Testing and Tagging is a name given to the procedure of checking the safety of electrical plug-in equipment.
It involves two parts: Initially the most important test; inspecting the appliance for any visual damage, followed by conducting electrical tests with a PAT tester.
When all tests passed, a tag is placed on the lead near the plug. This way the end-user can check who tested it, the test date and when the next test is due. It is critical that the end-user ends all use if he or she notices any visual damage or malfunctioning and report this immediately.
In case a tool or appliance fails,
a red 'Out of Service' sticker is attached, followed by or repairing or disposing of the item.
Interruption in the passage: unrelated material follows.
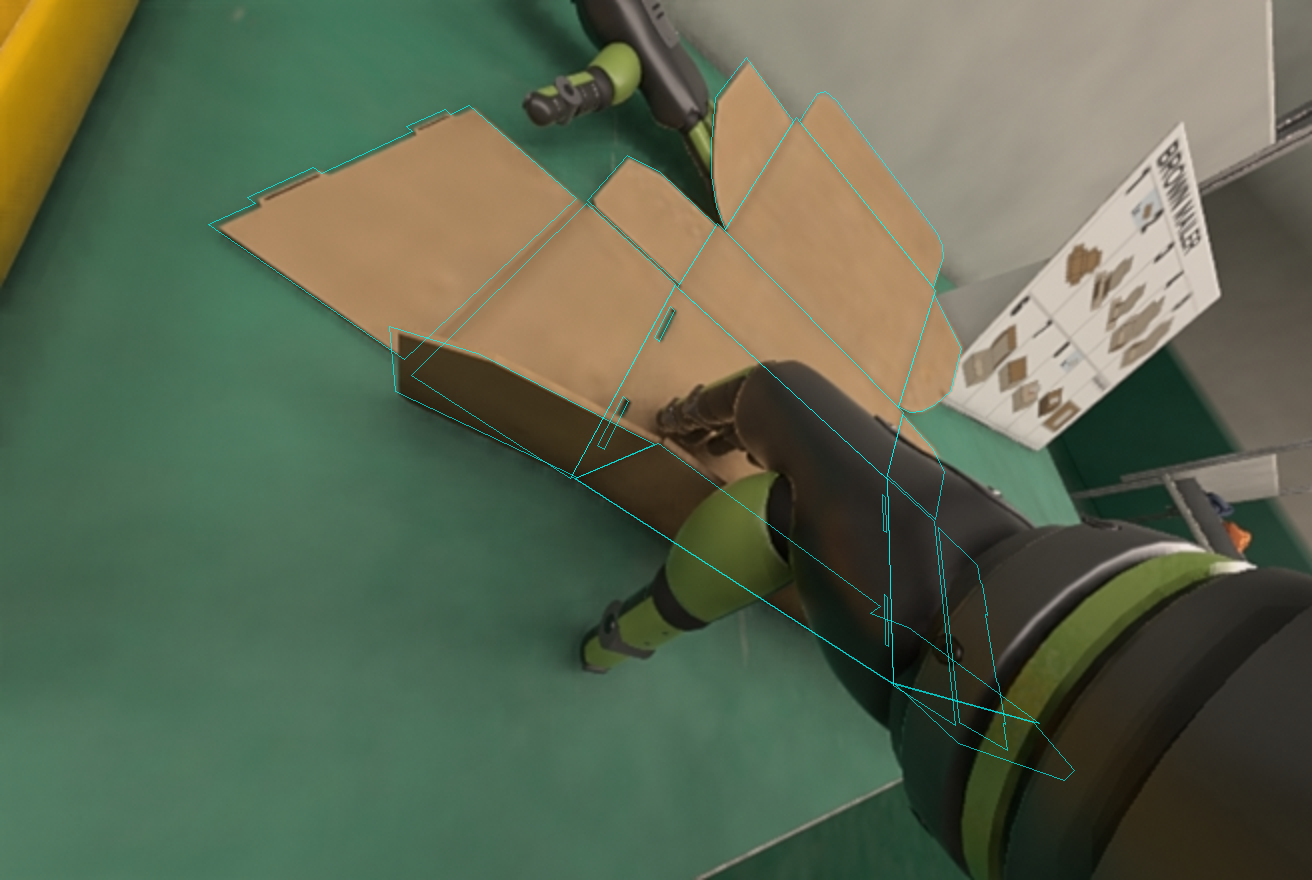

The main reason behind testing and tagging is to assure the safety of the people in the workplace in contact with the appliance, while also reducing the risk of an electrical hazard.
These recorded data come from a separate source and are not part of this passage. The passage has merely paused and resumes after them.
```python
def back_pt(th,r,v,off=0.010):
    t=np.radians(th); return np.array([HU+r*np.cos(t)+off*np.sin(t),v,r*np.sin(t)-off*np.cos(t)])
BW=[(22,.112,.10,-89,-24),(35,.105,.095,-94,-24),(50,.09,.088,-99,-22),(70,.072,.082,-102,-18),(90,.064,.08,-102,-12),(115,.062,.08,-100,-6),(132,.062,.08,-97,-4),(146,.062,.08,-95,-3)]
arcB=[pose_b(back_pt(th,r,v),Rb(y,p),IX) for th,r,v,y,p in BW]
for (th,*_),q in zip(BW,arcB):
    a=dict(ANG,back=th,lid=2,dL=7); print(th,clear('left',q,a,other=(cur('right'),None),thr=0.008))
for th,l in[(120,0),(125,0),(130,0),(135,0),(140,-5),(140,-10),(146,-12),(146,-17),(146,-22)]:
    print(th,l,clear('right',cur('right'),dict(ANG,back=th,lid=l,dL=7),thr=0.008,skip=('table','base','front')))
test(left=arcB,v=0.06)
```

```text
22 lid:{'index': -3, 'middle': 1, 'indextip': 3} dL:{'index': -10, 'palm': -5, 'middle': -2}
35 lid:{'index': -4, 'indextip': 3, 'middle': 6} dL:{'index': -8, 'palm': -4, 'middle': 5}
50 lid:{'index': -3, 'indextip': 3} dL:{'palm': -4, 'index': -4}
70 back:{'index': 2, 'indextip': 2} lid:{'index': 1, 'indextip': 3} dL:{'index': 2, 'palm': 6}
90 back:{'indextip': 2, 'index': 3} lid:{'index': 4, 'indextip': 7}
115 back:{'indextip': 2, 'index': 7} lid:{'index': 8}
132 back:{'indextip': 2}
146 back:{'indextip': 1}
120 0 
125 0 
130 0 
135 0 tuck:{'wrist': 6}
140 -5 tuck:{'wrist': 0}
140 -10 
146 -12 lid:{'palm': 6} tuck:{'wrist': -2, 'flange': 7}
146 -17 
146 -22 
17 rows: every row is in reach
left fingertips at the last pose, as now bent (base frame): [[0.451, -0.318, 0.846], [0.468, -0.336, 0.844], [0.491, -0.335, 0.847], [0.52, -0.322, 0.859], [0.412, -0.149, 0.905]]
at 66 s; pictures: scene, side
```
The AS/NZS 3760 is the Australian Standard that provides guidelines and regulations for the test and tag industry with regards to the electrical safety of appliances. It sets out recommendations to issues such as test and tag intervals, defines who can perform testing and tagging and other general guidelines.
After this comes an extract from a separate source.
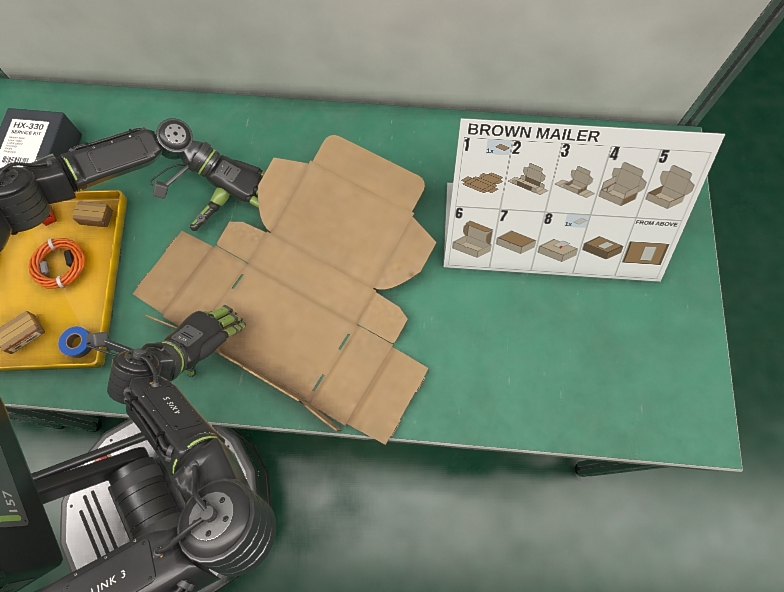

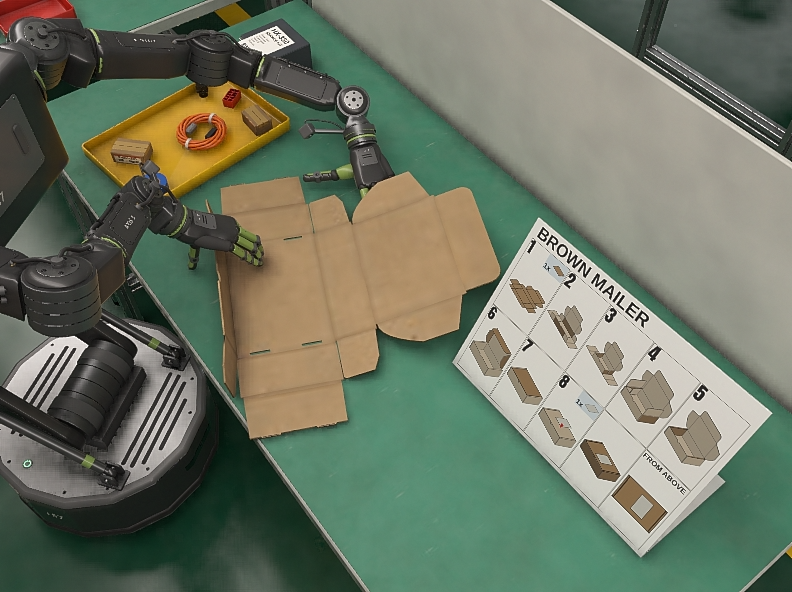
Who needs to test and tag?
Construction, demolition and mining sites are required to have their appliances tested and tagged every three months because of the harsh nature of the industry which is likely to degrade equipment at a faster rate. The tag colours will change for different periods throughout the year:
Red - December to February
Green - March to May
Blue - June to August
Yellow - September to November
Except for those industries, testing and tagging is not a legislative requirement for other workplaces. Nevertheless, the employer does have a duty of care to ensure the safety of its employees, meaning that if someone hurt themselves from an appliance that wasn’t tested and founded unsafe, they could be found liable. Aforementioned why it’s the employer’s responsibility to have all portable electrical devices tested.